Girne Sıradağları üzerindeki Alevkayası’nda bulunan ve “Viran Kiliseler” ile “Panagia Plataniotissa Manastırı” (Çam Ağaçlarının Meryem’i) adlarıyla bilinen harabeleri ertesi gün yalnız başıma ziyaret ediyorum. 1970’li 1980’li yılarda harabelerde kaçak kazı yapıldığı ihbarı üzerine burasını Değirmenlik polisi görevlileriyle ziyaret etmiştim. Gerçekleştirilen kaçak kazılardan harabeler köstebek yuvasına dönmüş durumdaydı.  O yıllarda burada kaçak kazı yapanların Dikomo’da oturduklarının saptandığını, bu nedenle de bir tanesinin bir Bayram arifesinde polis tarafından tutuklanıp karakola götürüldüğünü anımsarım.  

Ermeni Manastırı arazisine giriş kapısının yanından batıya doğru araçla devam edince 2.7 kilometre sonra yürüyüş parkurunun başlangıç noktasına ulaşıyorum. 2005 yılında buraya Dağcılık Spor Derneği tarafından ahşaptan yapılan bir gözetleme platformu yapılmıştı. Yağmurun yağdığı bir sırada park yerinin güneyindeki tepeye çıktıktan sonra, tepenin güney yamacının altındaki bir düzlükte bulunan manastır harabesi karşıma çıkıyor.

Manastırın tarihi geçmişi kesin olarak bilinmiyor. M.S XVIII. Yüzyılda yaşamış olan Archimandrite Kyrianos da tarih kitabında bu manastırdan söz etmemiştir. Sadece Venedik döneminde keşişler tarafından kullanıldığı ve Latinlerin buraya bir Katolik şapeli inşa ettikleri bilgileri ediniyoruz. Günümüze gelen bir rivayet ise, adanın Osmanlıların eline geçtiği 1570-71 yılında Venediklilerin buraya bir define sakladıkları ve bu definenin de o gün bugündür bulunamadığı doğrultusundadır.

Harabelerde apsitli ve nartexli yan yana iki küçük şapel (kilise) vardır. Ebatlarının yaklaşık 12 X 5 metre olduğu tahmininde bulunuyorum.  Üst kısımlarındaki dirseklerden bir zamanlar üstünün bir kubbe ile örtülü olduğu anlaşılıyor.  Duvarları çok kalın olup inşaat taşlarının derzleri fellik olarak kullanılan kırmızı seramik kırıkları ile doldurulmuş durumda.

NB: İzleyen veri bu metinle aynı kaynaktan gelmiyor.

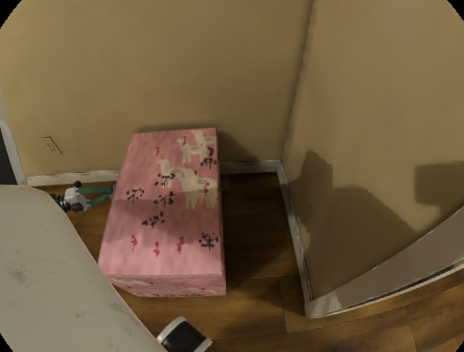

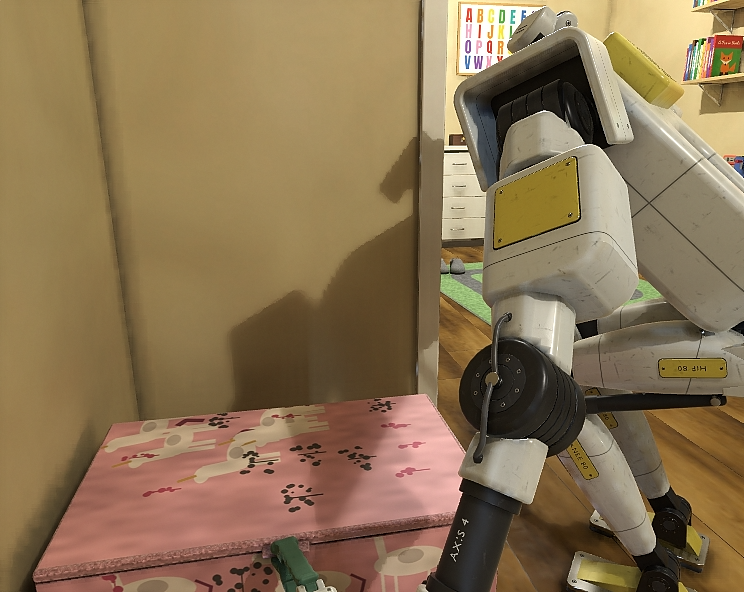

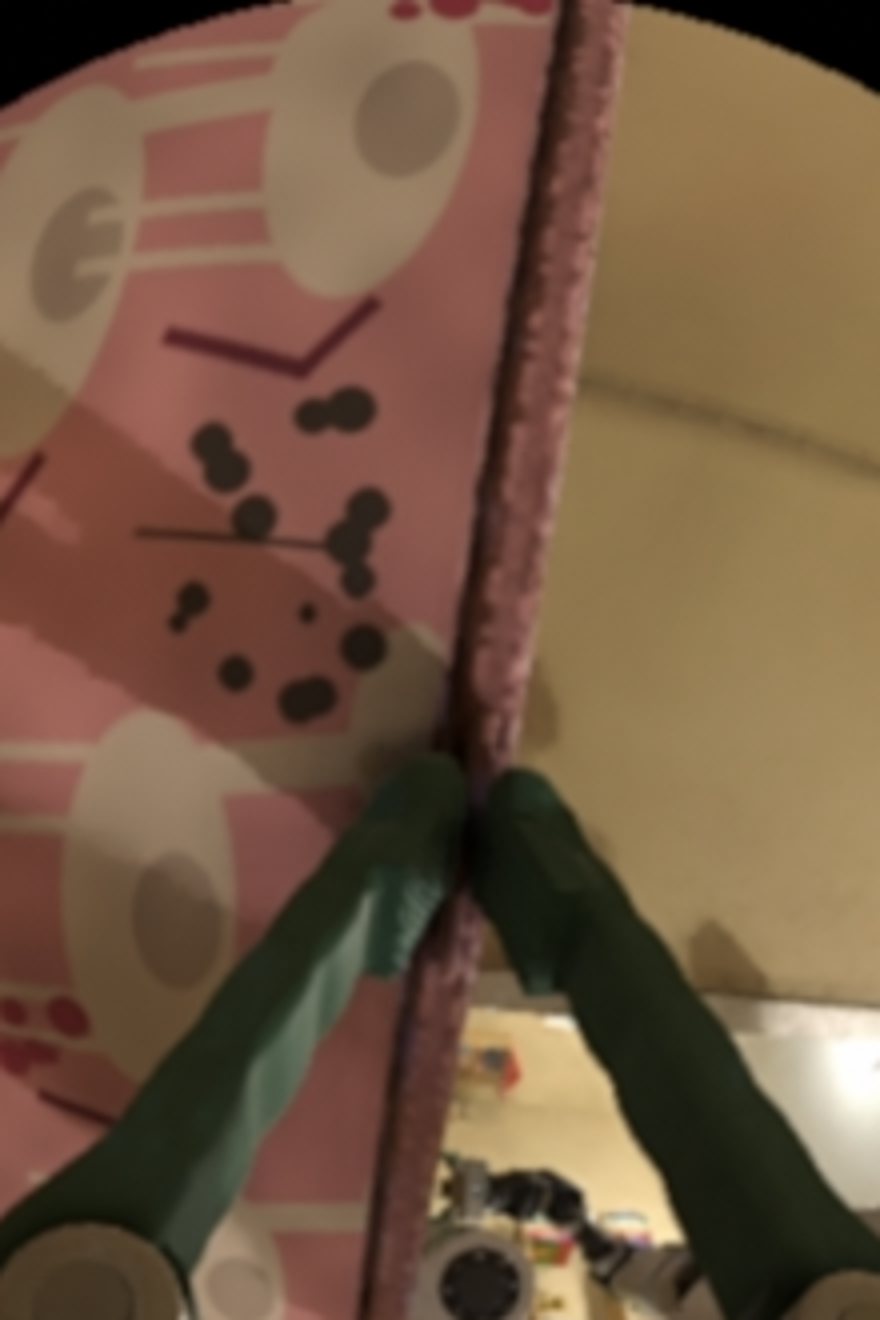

Kiliselerin çevresinde magazin şeklinde yan yana sıralanmış manastır odalarının kapıları manastır avlusuna açılıyor. Avluda içi tamamen toprak dolu bir su sarnıcı bulunuyor. Eğimli bir şekilde yerin altına doğru uzanan su tünelinin bir yerine kadar yürümüş olmamama karşın, ucu bucağı olmadığından geri dönmek zorunda kalıyorum. Yağmur nedeniyle harabelerdeki seramik kırıklarını inceleyememiş olmama karşın, bir yerde Bizans veya Lüzinyan (Ortaçağ) dönemine ait olabilecek bir seramik kırığı dikkatimi çekiyor.

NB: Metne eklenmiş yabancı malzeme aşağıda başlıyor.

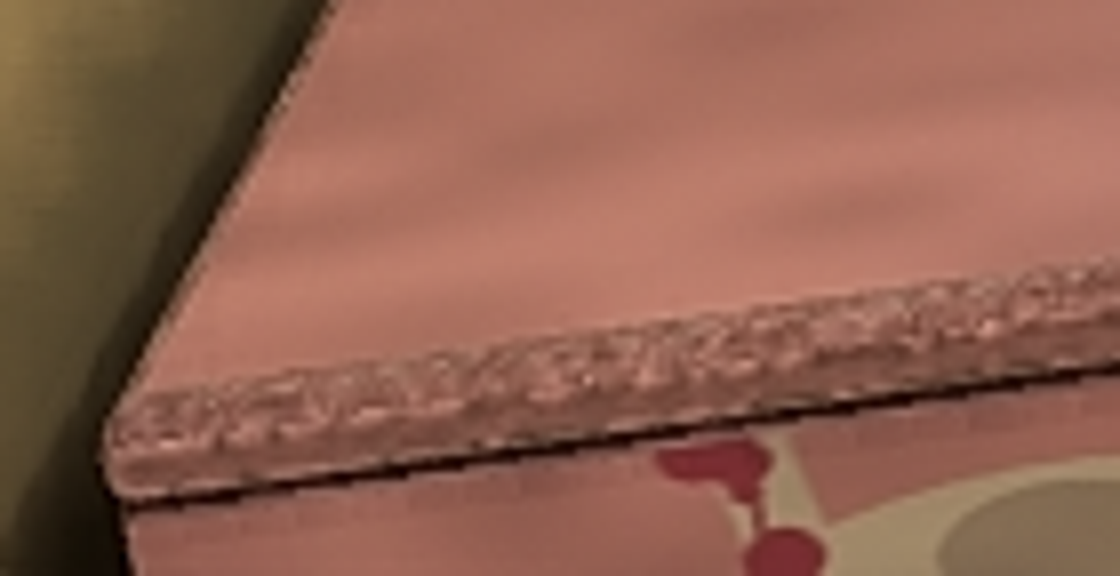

Manastırın orta avlusunda ise Orman Dairesi’nin 1985 yılında anıt ağaç olarak ilan ettiği bir servi ağacı (Cupressus sempervirens L. Var. Horizontalis Aiton) bulunuyor. 11 metreden daha büyük olduğu izlenimi edindiğim ağacın gövdesi tamamen tahrip olduğundan 5 ayrı dalı kalınlaşarak gövdenin yerini almış durumda.  Ve bu ağacın 2015 yılı itibarıyla yaşının yaklaşık 530 olduğunu belirterek bu günkü yazımızı da bu şekilde sonlandırmış olalım.